Some 90 miles from the Hortobágy, itself a small piece of Asia inside Europe, sleeps a quiet and forested landscape, the Zemplen foothills of the Carpathian Mountains. This wonderful mosaic of small peaks, forested slopes, beautiful valleys, meandering rivers, tiny villages and castles creates an unforgettable atmosphere of peace and tranquillity. The Carpathian castles are a feature of the area and it is within this rich cultural setting that the annual Zemplen Art Festival takes place. Now in its fourteenth year, the world-class programme of music, together with the unique scenery and excellent birdwatching, will provide a rich and unforgettable experience. The music is wide-ranging, the selection of birds is similarly comprehensive, and by staying at just two centres we are assured of a relaxing but rewarding holiday, full of birds and music – but with ample opportunity to opt out and enjoy the facilities of our luxurious (former palace) hotel.

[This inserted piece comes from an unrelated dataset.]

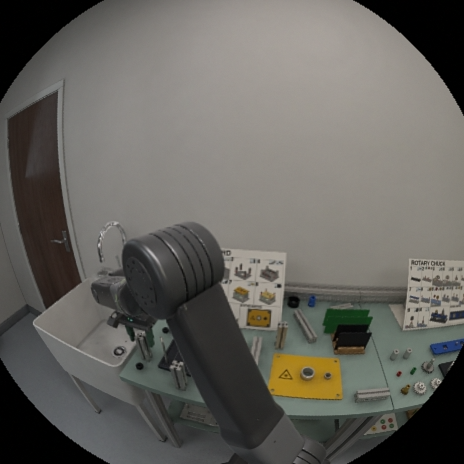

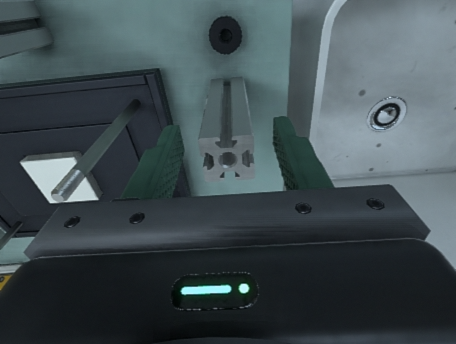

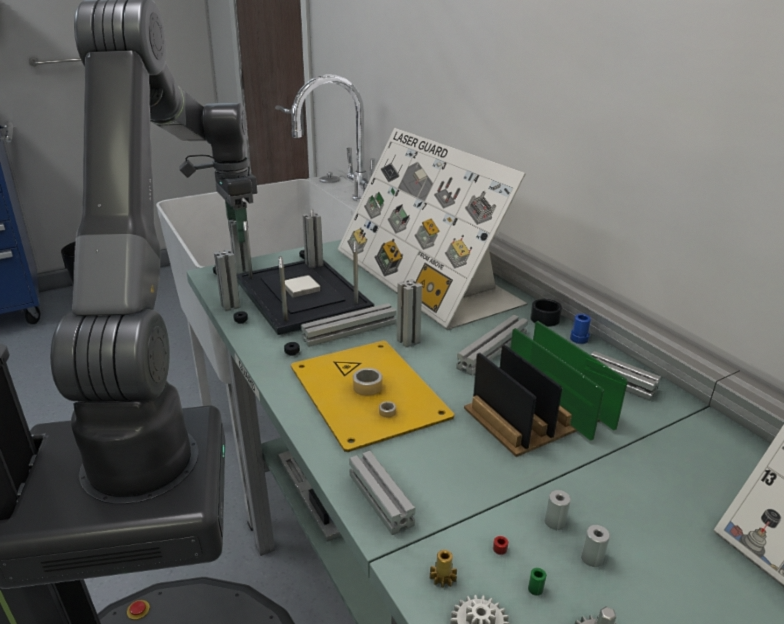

Day 1: The tour begins with a flight from London to Budapest. Three hours drive from Budapest airport is our hotel in the Hortobágy National Park and the steppe grassland where we’ll look for birds such as Long-legged Buzzard, Red-footed Falcon, and Lesser Grey Shrike. Night at Trófea Hunting Lodge, Nádudvar, with Little Bittern and Kingfisher right outside the reception area.
Day 2: The Hortobágy fishpond complex is the birding Mecca of the national park. Today, from the observation towers and surrounding areas, we should see more than a hundred species including all the European herons and, with luck, Glossy Ibis. Pygmy Cormorants should festoon the trees and there will be great flocks of migratory waders on the drained and freshly exposed mud, including Black-tailed Godwit, Curlew, Spotted Redshank, and various sandpipers. In the afternoon we’ll visit some natural and reconstructed lakes to look for other waders such as Broad-billed and Marsh Sandpipers, Red-necked Phalarope, and Temminck’s Stint. In the evening we’ll be entertained during our slambuc tasting and an al fresco meal at our hotel by the Forget-me-not zither ensemble. Night at Trófea.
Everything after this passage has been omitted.